We caution that all forward-looking information
is inherently subject to change and uncertainty and that actual
results may differ materially from those expressed or implied by
the forward-looking information. A number of risks, uncertainties
and other factors could cause actual results and events to differ
materially from those expressed or implied in the forward-looking
information or could cause our current objectives, strategies and
intentions to change, including but not limited to: that the
expectations regarding the new directors’ and officers’ future
contributions to the Company will not be realized; that the stock
options will not vest or be exercised; that the proceeds from the
Financing may be used differently than expected. Accordingly, we
warn investors to exercise caution when considering statements
containing forward-looking information and that it would be
unreasonable to rely on such statements as creating legal rights
regarding our future results or plans. We cannot guarantee that any
forward-looking information will materialize and you are cautioned
not to place undue reliance on this forward-looking information.

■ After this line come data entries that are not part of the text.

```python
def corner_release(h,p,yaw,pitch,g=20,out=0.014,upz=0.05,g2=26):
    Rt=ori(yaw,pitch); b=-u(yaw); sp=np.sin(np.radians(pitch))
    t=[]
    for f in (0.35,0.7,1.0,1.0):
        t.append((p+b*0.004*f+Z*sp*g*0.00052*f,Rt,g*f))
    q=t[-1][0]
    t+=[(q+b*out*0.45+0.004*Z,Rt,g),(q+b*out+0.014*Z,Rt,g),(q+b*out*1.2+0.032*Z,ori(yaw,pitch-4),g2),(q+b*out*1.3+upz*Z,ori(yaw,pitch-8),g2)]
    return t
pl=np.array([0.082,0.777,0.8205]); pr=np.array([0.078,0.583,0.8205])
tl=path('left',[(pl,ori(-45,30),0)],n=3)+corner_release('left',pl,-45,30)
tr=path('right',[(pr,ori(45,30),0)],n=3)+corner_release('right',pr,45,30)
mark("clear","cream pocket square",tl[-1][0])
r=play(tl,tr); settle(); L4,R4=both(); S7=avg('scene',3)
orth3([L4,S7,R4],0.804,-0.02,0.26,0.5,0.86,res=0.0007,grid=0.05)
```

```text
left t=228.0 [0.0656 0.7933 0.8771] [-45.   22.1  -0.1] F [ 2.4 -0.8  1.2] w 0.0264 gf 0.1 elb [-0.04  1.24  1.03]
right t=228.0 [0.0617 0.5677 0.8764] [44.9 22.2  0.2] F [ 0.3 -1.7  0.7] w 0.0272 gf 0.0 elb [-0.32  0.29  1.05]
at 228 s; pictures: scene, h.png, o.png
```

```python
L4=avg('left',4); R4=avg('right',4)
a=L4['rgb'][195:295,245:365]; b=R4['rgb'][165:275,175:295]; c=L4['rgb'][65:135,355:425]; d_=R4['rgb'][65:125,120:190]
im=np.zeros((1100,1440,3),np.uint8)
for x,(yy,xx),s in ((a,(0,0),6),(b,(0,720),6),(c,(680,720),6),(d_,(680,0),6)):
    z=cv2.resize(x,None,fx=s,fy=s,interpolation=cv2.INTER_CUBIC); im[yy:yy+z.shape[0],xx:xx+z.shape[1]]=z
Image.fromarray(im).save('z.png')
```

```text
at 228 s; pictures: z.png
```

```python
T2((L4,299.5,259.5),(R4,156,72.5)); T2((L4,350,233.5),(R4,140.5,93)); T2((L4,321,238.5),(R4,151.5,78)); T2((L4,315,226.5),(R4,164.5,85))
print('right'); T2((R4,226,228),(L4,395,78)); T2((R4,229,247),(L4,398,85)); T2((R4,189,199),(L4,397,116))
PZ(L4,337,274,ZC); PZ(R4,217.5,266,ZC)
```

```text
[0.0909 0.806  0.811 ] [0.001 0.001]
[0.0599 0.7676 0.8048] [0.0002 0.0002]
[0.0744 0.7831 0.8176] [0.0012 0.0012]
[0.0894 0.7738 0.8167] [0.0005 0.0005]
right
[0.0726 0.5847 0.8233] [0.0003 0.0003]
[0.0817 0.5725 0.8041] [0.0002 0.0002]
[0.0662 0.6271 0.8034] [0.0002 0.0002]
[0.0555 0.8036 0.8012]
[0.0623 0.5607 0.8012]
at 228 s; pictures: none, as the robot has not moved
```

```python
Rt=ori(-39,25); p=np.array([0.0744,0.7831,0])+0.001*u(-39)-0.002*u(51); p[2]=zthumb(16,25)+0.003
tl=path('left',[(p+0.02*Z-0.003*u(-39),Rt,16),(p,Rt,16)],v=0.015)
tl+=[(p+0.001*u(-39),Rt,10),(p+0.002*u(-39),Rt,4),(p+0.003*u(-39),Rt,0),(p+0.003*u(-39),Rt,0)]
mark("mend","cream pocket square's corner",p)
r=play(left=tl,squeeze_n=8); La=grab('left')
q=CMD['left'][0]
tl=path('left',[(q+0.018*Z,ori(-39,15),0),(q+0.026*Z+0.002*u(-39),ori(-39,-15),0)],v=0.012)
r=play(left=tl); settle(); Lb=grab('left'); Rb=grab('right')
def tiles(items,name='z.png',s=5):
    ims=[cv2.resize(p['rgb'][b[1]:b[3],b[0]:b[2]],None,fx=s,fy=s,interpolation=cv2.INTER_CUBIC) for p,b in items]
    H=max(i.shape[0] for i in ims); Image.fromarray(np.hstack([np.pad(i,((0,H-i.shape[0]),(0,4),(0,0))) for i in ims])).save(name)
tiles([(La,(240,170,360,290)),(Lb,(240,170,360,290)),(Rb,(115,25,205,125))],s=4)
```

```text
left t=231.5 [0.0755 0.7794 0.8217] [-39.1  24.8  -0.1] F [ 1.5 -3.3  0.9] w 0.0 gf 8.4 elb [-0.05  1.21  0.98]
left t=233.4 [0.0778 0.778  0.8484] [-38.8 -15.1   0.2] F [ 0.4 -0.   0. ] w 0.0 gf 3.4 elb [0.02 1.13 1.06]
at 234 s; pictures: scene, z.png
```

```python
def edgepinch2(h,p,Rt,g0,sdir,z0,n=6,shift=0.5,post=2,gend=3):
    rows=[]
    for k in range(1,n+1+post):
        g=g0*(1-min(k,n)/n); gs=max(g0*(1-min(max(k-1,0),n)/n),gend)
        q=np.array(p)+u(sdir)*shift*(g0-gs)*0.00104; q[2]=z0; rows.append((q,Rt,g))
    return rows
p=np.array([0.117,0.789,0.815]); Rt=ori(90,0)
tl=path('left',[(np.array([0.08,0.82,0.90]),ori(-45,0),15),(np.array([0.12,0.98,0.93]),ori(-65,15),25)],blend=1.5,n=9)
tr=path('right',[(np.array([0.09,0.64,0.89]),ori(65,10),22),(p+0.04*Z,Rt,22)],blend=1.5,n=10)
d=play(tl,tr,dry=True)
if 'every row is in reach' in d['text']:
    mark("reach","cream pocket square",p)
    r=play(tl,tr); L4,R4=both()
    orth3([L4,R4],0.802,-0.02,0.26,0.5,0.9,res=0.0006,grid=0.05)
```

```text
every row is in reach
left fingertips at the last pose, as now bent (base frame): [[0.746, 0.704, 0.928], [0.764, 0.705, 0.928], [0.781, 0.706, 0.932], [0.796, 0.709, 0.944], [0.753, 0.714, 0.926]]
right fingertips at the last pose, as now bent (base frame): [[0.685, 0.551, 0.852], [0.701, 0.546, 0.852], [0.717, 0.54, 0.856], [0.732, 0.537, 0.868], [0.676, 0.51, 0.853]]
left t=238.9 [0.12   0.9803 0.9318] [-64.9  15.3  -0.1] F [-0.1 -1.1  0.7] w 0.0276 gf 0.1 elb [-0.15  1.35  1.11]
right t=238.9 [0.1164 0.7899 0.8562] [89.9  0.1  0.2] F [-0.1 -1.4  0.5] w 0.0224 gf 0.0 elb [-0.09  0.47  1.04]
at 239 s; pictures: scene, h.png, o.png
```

Any forward-looking information contained in this news release
represents management’s current expectations and are based on
information currently available to management, and are subject to
change after the date of this news release. We are under no
obligation (and we expressly disclaim any such obligation) to
update or alter any statements containing forward-looking
information, the factors or assumptions underlying them, whether as
a result of new information, future events or otherwise, except as
required by law. All of the forward-looking information in this
news release is qualified by the cautionary statements herein.
Forward-looking information is provided herein
for the purpose of giving information about the director and
officer appointments, the stock option grant and the Financing and
their expected impact. Readers are cautioned that such information
may not be appropriate for other purposes.
A comprehensive discussion of other risks that
impact Blue Moon can also be found in its public reports and
filings which are available at www.sedarplus.ca.